Does this make S into a one-manifold?

Question

I have the following problem : Let $S =(0,1) \times (0,1) \subset \mathbb{R} ^{2} $ and for each $s,0\leq s \leq 1$ let $V_{s} = {s}\times (0,1)$ and $f_{s} : V_{s} \rightarrow \mathbb{R} ,(s,t) \rightarrow t.$Does this make S into a one-manifold?

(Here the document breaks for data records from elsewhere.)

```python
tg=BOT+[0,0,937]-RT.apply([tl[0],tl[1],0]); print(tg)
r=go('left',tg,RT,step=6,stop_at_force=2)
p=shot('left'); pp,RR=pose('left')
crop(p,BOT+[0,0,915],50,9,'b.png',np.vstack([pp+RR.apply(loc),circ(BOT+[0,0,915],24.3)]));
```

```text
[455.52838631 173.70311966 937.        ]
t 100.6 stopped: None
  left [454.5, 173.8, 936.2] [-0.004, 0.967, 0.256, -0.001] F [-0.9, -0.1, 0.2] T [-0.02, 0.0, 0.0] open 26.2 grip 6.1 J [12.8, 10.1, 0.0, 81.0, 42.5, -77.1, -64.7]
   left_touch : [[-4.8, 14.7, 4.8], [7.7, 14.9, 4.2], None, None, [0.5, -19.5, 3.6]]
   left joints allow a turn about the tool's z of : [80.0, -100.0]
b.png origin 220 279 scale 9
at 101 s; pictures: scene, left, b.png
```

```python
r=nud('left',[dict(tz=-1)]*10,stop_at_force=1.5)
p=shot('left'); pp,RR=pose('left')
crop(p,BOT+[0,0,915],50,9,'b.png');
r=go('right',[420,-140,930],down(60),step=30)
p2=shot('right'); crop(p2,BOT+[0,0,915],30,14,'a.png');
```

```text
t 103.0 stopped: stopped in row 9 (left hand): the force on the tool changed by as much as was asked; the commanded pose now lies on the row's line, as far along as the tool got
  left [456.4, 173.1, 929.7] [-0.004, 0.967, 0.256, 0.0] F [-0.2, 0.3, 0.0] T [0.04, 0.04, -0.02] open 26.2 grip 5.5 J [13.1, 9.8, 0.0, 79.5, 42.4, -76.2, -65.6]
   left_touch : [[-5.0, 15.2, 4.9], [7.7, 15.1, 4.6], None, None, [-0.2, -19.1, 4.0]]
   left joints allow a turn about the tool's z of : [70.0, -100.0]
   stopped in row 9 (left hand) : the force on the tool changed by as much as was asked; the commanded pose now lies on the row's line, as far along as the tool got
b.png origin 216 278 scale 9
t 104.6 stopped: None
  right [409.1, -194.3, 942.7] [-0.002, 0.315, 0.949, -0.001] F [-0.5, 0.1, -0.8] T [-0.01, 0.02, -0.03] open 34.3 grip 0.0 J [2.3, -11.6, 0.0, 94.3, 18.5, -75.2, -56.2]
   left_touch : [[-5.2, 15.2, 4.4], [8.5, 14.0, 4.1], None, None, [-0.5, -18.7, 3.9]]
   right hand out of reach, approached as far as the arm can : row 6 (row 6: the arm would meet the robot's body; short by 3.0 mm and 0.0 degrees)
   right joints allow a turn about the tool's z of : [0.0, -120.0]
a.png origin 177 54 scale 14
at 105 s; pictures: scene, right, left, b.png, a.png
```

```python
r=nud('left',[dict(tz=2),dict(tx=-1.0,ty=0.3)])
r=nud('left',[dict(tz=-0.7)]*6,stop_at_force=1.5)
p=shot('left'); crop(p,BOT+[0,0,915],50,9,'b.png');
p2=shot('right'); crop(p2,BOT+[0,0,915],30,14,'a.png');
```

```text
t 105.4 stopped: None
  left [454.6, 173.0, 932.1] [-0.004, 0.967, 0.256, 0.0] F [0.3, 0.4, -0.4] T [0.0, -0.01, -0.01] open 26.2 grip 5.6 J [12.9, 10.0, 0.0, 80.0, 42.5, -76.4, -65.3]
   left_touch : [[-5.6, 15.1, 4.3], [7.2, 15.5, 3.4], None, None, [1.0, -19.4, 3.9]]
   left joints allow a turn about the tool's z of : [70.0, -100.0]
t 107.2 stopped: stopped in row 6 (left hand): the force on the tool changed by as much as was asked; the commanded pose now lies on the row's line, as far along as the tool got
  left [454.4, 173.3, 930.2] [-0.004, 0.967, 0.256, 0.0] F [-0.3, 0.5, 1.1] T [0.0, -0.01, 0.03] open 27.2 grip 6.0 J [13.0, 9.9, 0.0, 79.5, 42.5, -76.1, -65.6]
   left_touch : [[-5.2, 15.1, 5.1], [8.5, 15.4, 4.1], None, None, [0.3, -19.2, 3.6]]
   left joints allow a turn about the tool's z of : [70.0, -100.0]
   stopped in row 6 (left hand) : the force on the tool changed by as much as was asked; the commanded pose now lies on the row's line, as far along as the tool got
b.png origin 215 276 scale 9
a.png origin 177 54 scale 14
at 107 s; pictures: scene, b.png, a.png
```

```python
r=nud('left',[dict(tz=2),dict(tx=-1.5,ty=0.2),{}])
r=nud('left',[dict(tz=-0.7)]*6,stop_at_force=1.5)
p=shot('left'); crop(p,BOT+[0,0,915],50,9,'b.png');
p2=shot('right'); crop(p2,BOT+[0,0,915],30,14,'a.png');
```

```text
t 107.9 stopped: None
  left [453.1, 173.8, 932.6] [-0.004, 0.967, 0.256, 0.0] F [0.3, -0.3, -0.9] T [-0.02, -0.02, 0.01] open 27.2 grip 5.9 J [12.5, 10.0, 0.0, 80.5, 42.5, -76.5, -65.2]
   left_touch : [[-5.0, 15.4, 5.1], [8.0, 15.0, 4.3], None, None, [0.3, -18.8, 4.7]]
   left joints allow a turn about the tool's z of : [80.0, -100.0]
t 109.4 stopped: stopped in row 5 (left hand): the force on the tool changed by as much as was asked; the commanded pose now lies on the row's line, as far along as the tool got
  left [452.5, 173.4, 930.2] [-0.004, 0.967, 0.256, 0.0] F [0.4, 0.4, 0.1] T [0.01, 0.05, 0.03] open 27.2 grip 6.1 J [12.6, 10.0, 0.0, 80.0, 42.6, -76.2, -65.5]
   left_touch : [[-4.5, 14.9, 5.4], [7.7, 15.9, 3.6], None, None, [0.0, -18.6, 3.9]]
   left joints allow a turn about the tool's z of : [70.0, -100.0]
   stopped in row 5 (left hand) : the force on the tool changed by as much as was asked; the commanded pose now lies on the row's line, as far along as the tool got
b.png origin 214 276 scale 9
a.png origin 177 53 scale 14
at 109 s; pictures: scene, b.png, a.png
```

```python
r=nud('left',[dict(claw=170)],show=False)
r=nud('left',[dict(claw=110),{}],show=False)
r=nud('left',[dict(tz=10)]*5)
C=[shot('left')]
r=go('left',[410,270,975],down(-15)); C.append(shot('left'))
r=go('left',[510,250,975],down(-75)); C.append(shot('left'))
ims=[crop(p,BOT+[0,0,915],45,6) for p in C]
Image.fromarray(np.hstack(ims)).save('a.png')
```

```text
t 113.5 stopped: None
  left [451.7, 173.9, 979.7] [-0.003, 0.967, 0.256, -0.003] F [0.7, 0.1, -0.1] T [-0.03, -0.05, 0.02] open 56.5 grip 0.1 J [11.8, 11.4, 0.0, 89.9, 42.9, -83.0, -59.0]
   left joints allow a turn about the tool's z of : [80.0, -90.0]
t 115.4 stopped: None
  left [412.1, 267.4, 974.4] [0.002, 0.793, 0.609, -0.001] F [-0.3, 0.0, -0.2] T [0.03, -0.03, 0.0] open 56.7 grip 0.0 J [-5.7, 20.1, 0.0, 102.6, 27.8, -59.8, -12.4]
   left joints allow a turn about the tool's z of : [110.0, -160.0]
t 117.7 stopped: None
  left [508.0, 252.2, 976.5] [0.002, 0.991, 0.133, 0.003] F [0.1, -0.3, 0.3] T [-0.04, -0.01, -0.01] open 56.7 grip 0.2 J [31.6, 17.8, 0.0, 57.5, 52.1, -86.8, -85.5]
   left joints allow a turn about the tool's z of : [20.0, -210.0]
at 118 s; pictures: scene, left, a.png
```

First I thought of giving a sequence that converges on $V_{s} $ for example is $s=0$ chose the sequence $(n^{-1} )$ To see that it does not converge under the $f_{s} $ function but now I realize that it is like an identity in $\mathbb{R} $ that makes me confused.

Answer 1

If your intent is for the collection $\{(f_s, V_s)\}$ to serve as an atlas on $S$, then you should be more explicit about what topology you are giving $S$. In particular, the sets $V_s$ are not even open in $S$ if it is endowed with the topology it inherits as a subspace of $\mathbb{R}^2$ (or, equivalently, the topology it inherits from the Euclidean metric). The sets $V_s$ are, however, open if you give $S$ the order topology. The problem here is that manifolds are often required to be second countable, but $S$ in the order topology is not second countable.